Dunkin’, known for decades as Dunkin’ Donuts, is a highly profitable, popular, and successful franchise. As our best overall, many Dunkin’ franchisees have made a fortune from its brand recognition and customer loyalty, thus making it a lower-risk choice when choosing a franchise.

Franchised Dunkin’ stores are 100% owned by the franchisee. They sell Dunkin’ coffee, donuts, bagels, muffins, sandwiches, and other food items and beverages. Franchised locations are either:

  • Freestanding: a stand-alone restaurant that doesn’t share any common walls with another store
  • Shopping center or storefront: A Dunkin’ location that shares a common wall with another business
  • Gas or convenience stores: A Dunkin’ that shares a location, or is a sub-tenant to, a gas station or convenience store
  • Special distribution opportunity: These are non-traditional locations like a cart, kiosk, or small restaurant located inside a stadium or airport, for example

Candidates must have experience in food service or retail and an understanding of store marketing and community involvement. They will also need to demonstrate a grasp of the real estate development process.

The estimated initial investment for a Dunkin' restaurant ranges from $109,700 to $1,637,700, not including real estate. Initial capital expenses, including real estate, average $450,000.  The exact franchise fee depends on the precise location and other circumstances, such as whether Dunkin’ already has an established presence in the local market. On average, the approval process takes around 60 to 90 days, while the whole process from application to opening a restaurant for business is eight to 15 months.

With one of the most developed support systems for franchisees, Dunkin’ arms you with a franchising executive, along with development, construction, training, field marketing, and operations managers.

Owners can sell their franchise to a third party, and Dunkin' helps them in that process by listing the seller’s site address, phone, and email.

Best Restaurant : Denny’s

Denny’s

Denny’s

Denny’s, our pick for the best restaurant franchise, offers an array of tools and support for their franchisees to operate and develop Denny’s restaurants.

Pros
  • Constant support from the franchisor

  • Aggressive growth plan

  • Discount on new technologies used by Denny’s

Cons
  • Requires previous or current experience in the retail or restaurant industry

  • Requires $500,000 liquid capital

  • $1 million net worth required

Denny’s is one of the most aggressive restaurant franchises to own. It is intent on growing into new territories, refreshing its brand every few years, and supporting its franchise owners from initial site selection through grand opening, operations, and marketing, making it our pick for the best restaurant franchise to own.

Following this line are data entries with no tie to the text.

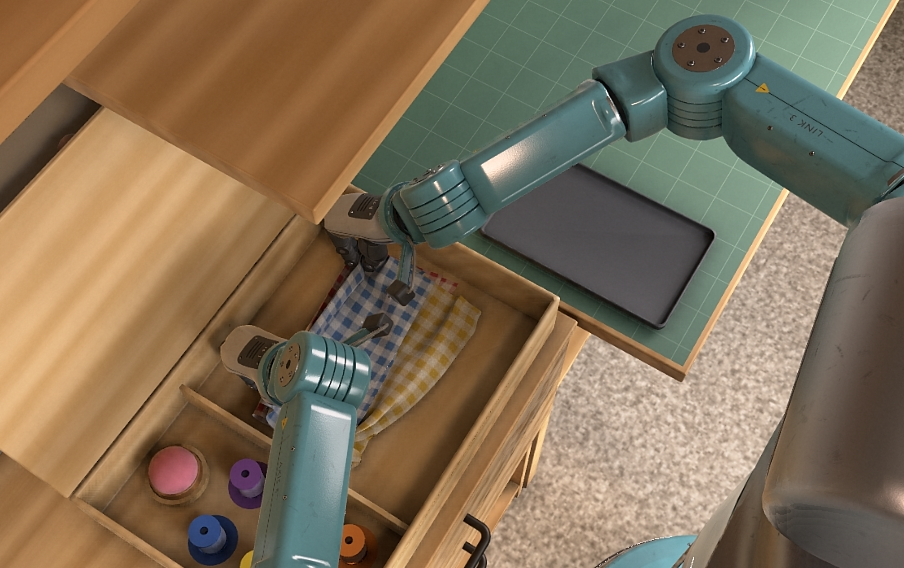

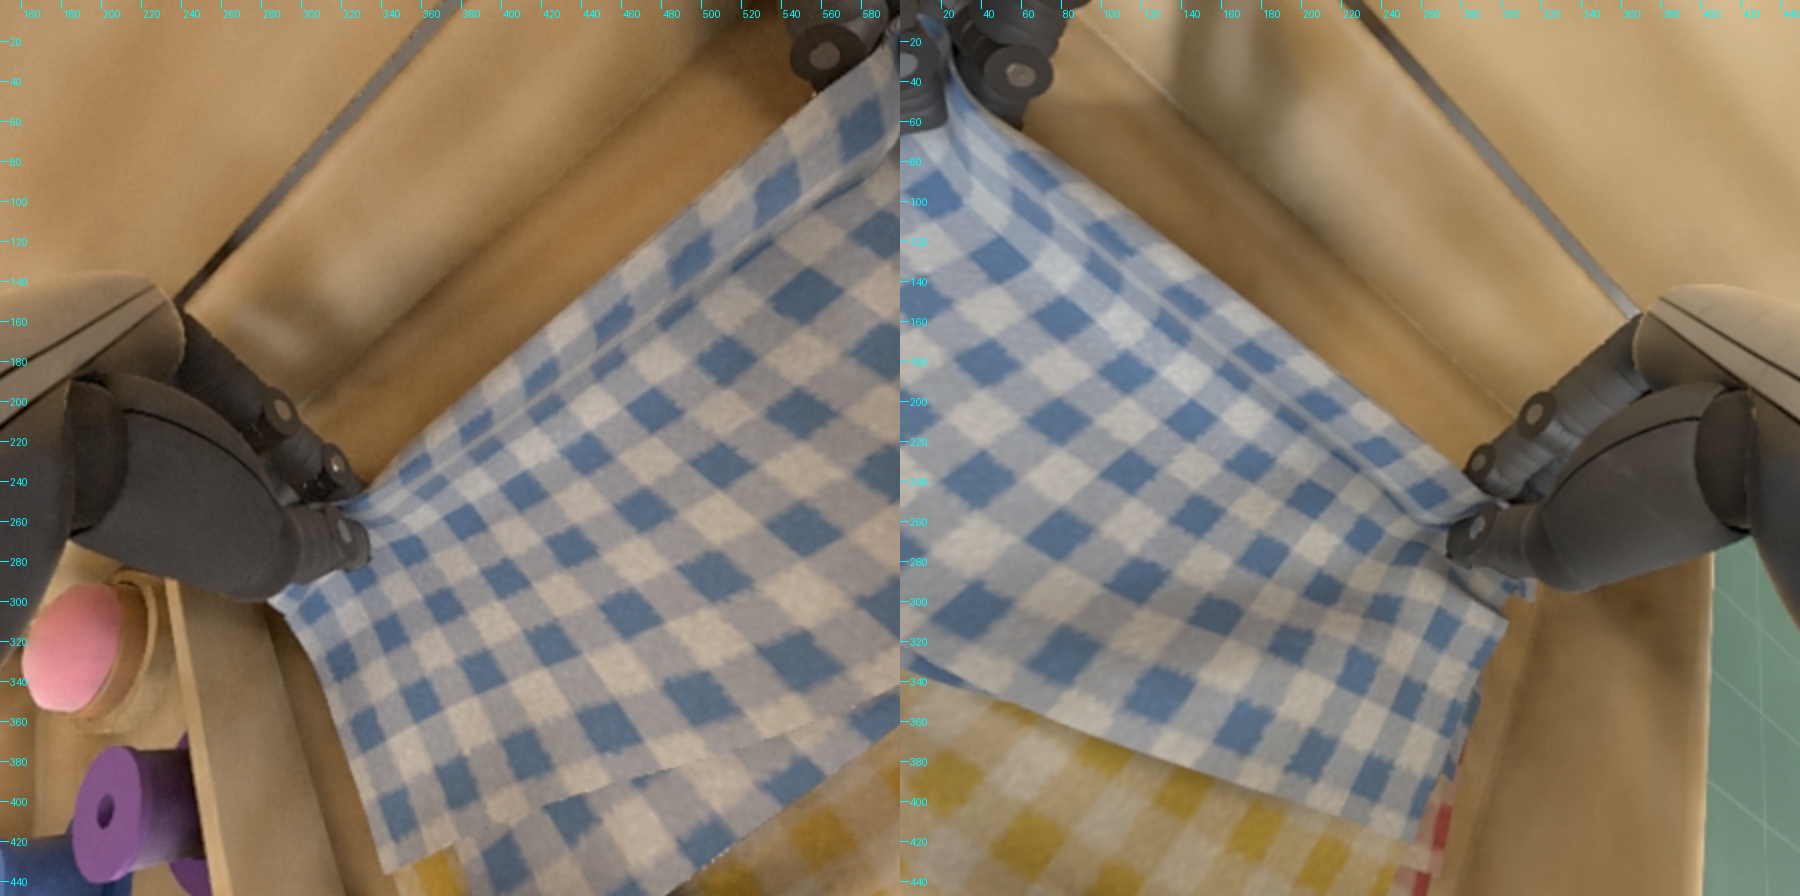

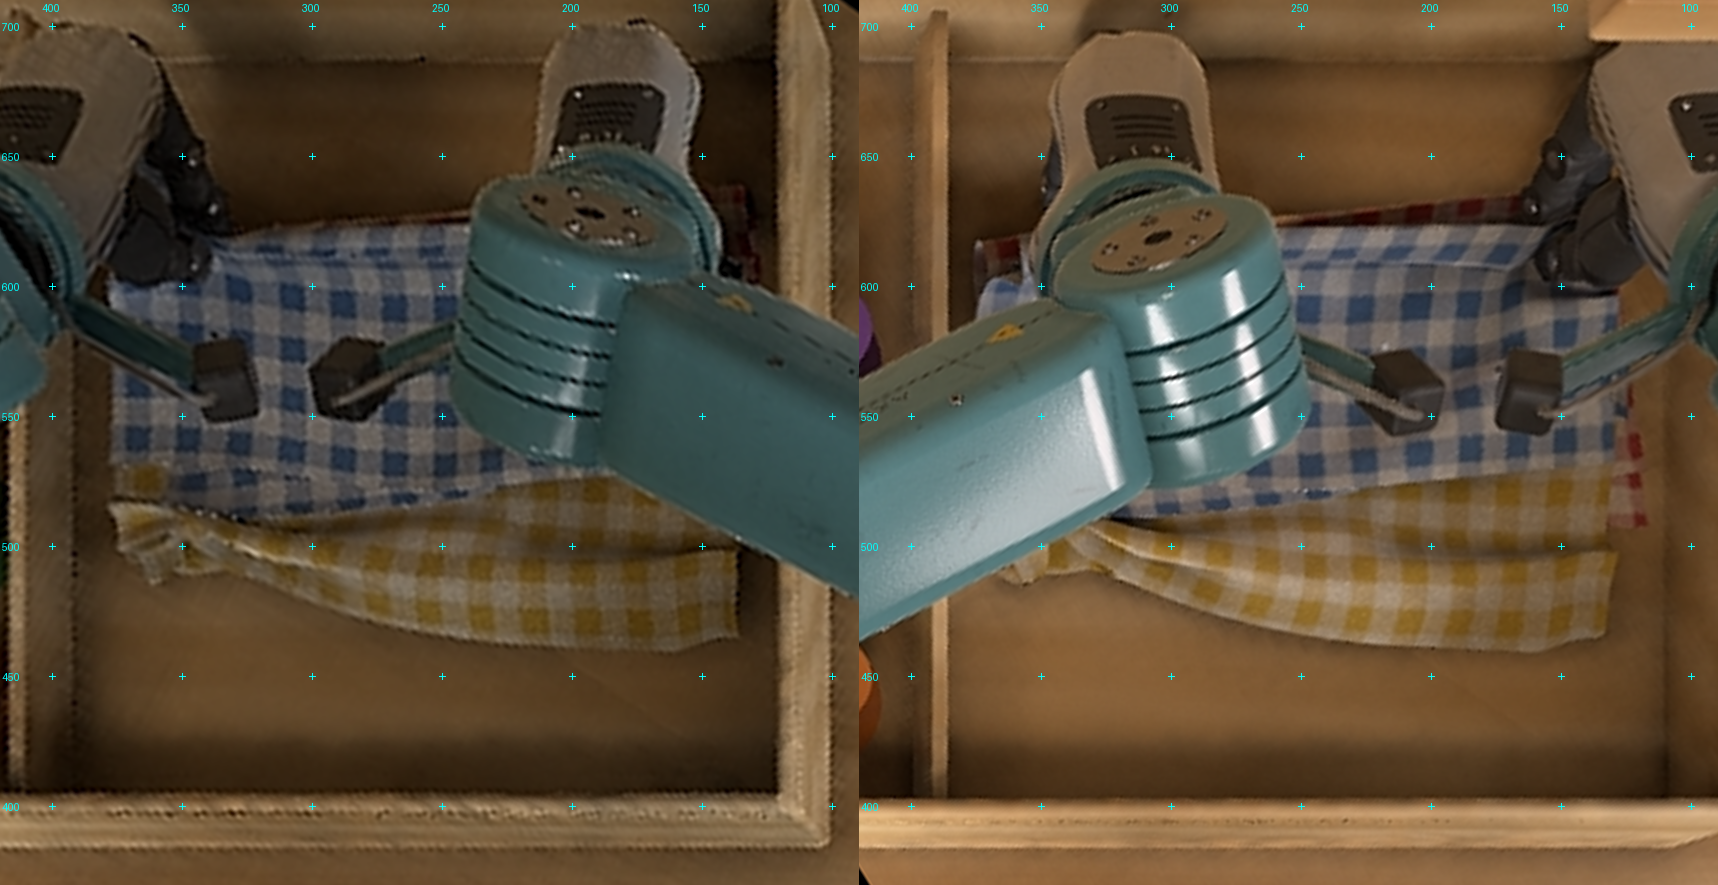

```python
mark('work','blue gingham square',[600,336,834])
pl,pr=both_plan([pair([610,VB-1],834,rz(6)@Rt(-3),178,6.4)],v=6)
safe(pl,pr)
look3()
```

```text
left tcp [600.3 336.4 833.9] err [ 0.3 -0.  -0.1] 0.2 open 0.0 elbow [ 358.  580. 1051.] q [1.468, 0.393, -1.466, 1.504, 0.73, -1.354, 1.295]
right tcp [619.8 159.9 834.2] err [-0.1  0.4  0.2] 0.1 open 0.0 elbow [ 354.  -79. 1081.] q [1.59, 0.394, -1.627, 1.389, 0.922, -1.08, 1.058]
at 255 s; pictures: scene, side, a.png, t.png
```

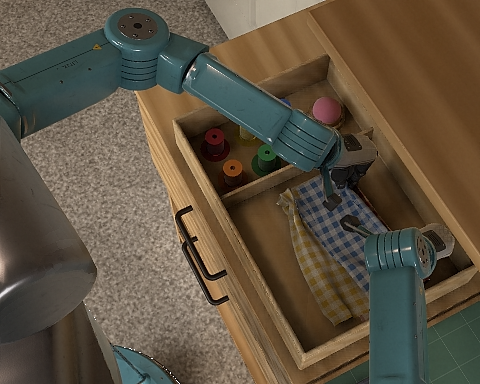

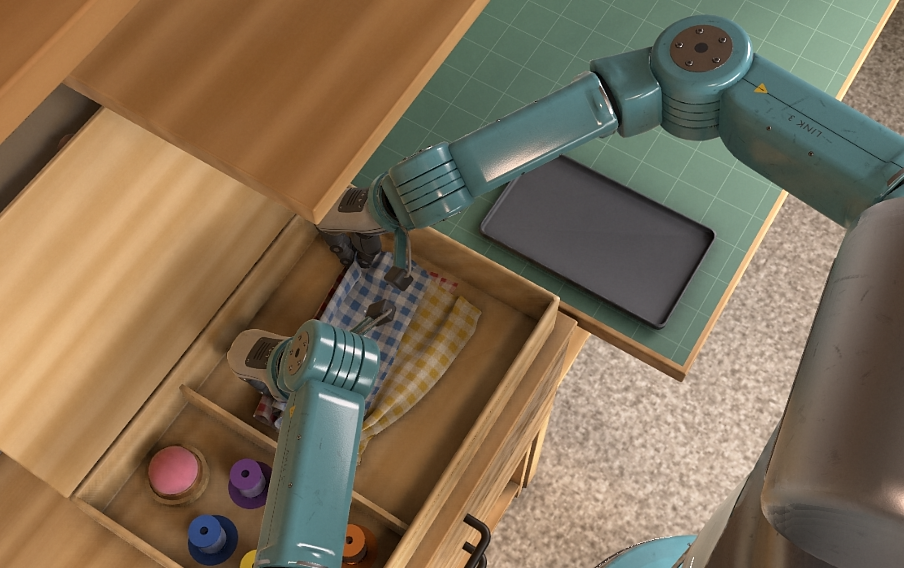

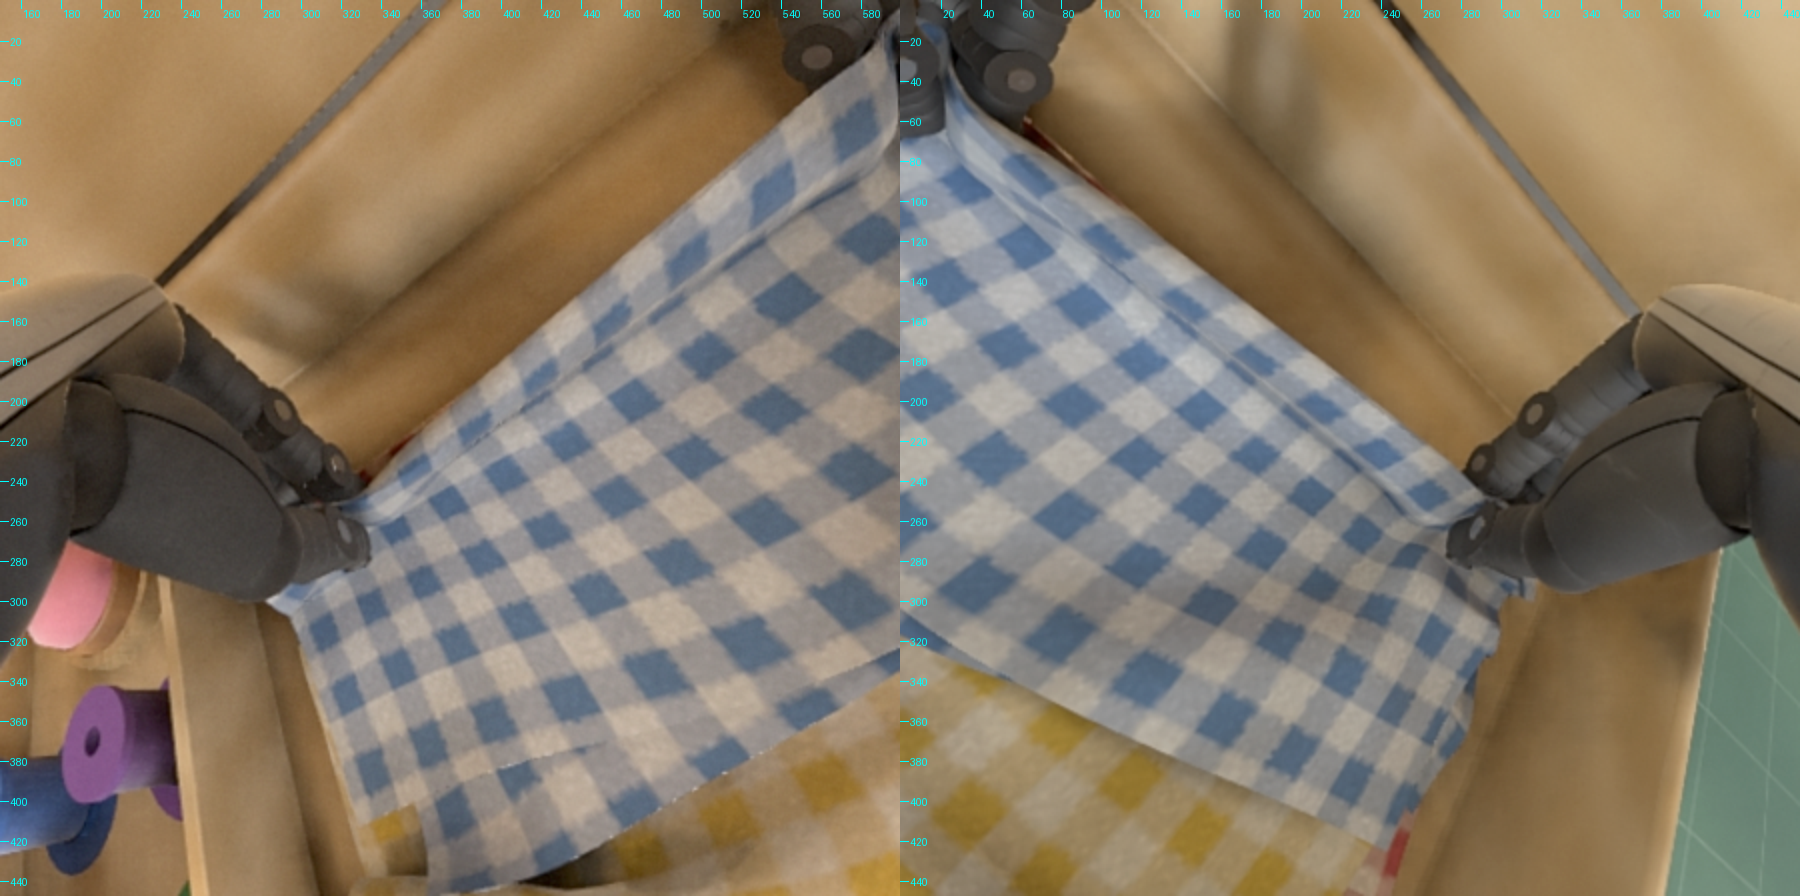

Denny’s gives franchisees its trademarks, building designs and layouts, equipment, ingredients, recipes and specifications for authorized food products, training, inventory control methods, as well as operational and business standards and company policies. Franchisees own and operate 100% of their restaurant.

Franchisee candidates must display restaurant or retail management experience. The franchise fee you need to pay is $30,000 for 20 years. To become a franchisee, you’re required to have at least $1 million net worth, $500,000 liquid capital, and $1,305,540 to $2,453,718 that you will invest in the startup of the restaurant. If you meet these requirements, you will submit an application, go through an interview with a corporate representative, and spend a day at a Denny’s training restaurant. Once you do all this, you can submit your final business plan for approval and pay the $30,000 fee for opening a restaurant. There is also a cost-saving incentive program for franchisees who open multiple restaurants.

Denny’s support includes:

  • Assistance with identifying real estate for your restaurant
  • Prototype plans and specifications for restaurant interior, exterior, and equipment
  • Management training
  • A detailed Brand Standards Manual
  • Ongoing menu evolution and innovation
  • Advertising, operations, and supply chain support

Franchise owners can sell their restaurant to a new franchisee, but Denny’s still needs to approve the purchase to make sure the new buyer meets its requirements.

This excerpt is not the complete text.